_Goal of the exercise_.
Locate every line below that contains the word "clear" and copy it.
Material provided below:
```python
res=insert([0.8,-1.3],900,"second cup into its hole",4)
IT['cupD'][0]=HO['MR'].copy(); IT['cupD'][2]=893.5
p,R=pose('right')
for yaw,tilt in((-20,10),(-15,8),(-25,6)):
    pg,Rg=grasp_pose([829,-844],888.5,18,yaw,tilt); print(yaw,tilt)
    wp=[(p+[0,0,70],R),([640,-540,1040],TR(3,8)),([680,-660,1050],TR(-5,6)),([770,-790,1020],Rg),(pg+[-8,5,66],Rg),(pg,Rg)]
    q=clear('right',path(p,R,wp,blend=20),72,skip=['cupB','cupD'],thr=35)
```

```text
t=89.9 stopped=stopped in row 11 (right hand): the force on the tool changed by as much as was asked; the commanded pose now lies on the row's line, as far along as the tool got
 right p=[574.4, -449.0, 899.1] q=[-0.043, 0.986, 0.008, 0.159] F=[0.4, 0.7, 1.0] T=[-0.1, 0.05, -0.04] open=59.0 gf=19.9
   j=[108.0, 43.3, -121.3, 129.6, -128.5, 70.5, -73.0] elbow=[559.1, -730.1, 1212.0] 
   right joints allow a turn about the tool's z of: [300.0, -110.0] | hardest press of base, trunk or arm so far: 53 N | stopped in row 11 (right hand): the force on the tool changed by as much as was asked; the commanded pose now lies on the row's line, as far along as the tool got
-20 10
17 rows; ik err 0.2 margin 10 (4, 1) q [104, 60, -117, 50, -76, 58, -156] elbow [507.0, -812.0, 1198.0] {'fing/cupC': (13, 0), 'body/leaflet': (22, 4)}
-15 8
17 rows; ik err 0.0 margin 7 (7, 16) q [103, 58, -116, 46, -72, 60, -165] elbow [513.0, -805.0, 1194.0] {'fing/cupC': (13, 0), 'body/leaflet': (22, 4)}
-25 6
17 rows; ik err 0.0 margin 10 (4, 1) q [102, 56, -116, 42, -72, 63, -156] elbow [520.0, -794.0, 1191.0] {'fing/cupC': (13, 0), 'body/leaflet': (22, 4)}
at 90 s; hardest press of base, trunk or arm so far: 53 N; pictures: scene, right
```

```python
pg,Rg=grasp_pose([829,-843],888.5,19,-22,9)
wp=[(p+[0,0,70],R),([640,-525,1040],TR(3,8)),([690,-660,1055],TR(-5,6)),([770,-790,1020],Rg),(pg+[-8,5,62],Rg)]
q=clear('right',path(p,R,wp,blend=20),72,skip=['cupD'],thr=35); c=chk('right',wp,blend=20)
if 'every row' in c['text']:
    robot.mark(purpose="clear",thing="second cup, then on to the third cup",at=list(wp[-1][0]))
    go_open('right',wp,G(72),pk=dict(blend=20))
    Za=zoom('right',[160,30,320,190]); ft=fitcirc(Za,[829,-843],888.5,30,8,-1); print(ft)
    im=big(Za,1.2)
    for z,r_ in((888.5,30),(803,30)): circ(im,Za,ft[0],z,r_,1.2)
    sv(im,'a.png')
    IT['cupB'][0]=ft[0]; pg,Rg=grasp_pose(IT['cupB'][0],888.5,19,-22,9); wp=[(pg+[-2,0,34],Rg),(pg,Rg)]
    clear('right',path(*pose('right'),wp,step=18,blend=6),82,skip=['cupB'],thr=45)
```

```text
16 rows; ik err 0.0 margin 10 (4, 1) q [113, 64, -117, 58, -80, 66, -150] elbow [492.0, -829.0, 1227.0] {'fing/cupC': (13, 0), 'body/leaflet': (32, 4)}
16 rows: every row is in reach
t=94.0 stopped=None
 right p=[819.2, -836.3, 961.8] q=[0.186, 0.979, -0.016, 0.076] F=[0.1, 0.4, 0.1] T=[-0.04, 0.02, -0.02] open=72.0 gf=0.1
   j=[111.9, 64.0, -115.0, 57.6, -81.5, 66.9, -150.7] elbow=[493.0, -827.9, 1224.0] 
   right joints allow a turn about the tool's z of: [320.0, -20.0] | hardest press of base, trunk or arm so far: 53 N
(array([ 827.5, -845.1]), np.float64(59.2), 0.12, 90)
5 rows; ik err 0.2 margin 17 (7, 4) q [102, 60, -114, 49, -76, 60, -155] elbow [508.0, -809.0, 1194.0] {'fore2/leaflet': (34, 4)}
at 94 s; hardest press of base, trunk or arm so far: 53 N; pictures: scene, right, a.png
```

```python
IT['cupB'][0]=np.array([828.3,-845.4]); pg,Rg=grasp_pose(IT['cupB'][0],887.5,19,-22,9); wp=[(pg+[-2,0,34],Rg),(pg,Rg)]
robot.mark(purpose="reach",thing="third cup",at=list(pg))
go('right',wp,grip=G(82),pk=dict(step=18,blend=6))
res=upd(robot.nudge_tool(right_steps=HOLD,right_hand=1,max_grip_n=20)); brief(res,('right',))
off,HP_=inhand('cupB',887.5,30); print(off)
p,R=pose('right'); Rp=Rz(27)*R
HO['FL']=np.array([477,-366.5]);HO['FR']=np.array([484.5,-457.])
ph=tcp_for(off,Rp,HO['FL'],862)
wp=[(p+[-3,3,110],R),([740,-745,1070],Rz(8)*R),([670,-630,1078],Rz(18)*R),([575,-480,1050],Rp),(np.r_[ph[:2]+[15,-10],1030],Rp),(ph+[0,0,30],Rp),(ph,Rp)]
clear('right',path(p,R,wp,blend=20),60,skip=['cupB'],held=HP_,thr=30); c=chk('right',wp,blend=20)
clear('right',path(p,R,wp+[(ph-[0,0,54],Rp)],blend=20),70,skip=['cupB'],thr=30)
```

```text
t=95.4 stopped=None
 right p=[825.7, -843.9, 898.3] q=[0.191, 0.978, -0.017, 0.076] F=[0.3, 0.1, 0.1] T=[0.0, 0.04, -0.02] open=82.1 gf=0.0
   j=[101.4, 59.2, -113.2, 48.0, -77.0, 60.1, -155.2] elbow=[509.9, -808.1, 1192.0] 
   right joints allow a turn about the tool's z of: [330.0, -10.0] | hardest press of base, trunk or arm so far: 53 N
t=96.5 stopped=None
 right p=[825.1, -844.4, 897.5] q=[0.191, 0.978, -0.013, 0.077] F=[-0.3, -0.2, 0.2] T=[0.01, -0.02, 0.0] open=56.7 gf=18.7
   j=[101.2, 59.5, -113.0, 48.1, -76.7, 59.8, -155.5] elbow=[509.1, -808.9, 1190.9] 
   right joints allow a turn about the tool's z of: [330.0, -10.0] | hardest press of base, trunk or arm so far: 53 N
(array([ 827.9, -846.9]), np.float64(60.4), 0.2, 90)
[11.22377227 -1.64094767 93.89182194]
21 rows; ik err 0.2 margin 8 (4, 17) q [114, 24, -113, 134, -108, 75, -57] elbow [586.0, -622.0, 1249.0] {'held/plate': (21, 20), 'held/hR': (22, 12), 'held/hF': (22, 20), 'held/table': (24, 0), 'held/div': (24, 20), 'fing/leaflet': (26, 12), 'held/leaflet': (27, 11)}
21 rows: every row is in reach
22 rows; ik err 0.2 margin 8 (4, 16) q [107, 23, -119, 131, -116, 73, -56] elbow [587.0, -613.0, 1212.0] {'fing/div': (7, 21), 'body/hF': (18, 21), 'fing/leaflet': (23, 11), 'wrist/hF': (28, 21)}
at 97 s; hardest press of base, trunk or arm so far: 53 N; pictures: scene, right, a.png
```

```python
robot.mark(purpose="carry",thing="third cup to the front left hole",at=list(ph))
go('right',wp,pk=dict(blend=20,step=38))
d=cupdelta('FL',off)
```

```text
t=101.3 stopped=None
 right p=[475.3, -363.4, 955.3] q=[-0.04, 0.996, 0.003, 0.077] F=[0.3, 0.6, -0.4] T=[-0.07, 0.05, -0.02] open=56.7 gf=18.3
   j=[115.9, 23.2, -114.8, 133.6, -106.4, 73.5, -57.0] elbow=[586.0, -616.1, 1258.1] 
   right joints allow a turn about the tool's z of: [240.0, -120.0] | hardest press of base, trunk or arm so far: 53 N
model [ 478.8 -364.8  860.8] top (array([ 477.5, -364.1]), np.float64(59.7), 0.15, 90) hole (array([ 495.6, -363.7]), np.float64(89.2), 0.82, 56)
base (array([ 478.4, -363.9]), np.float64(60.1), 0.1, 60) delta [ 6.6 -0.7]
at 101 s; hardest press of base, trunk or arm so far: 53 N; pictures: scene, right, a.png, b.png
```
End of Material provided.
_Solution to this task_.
    q=clear('right',path(p,R,wp,blend=20),72,skip=['cupB','cupD'],thr=35)
q=clear('right',path(p,R,wp,blend=20),72,skip=['cupD'],thr=35); c=chk('right',wp,blend=20)
    robot.mark(purpose="clear",thing="second cup, then on to the third cup",at=list(wp[-1][0]))
    clear('right',path(*pose('right'),wp,step=18,blend=6),82,skip=['cupB'],thr=45)
clear('right',path(p,R,wp,blend=20),60,skip=['cupB'],held=HP_,thr=30); c=chk('right',wp,blend=20)
clear('right',path(p,R,wp+[(ph-[0,0,54],Rp)],blend=20),70,skip=['cupB'],thr=30)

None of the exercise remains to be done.